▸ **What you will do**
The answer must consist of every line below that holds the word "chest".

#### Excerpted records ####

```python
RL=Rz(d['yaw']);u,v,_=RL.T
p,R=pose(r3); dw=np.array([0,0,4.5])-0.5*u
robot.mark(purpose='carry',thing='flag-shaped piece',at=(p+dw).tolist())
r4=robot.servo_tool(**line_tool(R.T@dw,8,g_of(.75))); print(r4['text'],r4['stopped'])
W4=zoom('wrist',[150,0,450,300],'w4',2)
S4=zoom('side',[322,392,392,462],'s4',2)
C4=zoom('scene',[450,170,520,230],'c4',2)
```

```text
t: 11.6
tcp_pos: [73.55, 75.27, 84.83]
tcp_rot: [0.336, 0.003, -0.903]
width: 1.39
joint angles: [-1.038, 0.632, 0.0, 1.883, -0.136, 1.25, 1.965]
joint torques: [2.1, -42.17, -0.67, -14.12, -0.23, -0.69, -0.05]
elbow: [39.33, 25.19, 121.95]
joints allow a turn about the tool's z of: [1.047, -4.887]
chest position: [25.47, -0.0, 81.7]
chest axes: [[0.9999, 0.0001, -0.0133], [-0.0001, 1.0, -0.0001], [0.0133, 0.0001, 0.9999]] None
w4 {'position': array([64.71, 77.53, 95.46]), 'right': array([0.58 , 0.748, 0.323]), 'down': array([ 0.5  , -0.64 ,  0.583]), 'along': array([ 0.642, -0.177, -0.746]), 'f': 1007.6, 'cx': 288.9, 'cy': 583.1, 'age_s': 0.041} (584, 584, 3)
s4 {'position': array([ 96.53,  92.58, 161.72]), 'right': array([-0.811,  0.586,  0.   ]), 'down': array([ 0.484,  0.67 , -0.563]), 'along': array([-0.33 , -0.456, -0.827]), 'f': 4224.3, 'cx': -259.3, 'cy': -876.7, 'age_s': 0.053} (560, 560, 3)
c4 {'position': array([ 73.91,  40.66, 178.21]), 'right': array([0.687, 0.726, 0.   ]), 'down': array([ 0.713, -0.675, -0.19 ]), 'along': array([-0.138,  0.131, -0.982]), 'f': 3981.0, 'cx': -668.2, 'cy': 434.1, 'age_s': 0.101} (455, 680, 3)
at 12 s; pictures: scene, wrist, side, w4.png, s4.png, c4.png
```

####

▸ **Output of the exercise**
chest position: [25.47, -0.0, 81.7]
chest axes: [[0.9999, 0.0001, -0.0133], [-0.0001, 1.0, -0.0001], [0.0133, 0.0001, 0.9999]] None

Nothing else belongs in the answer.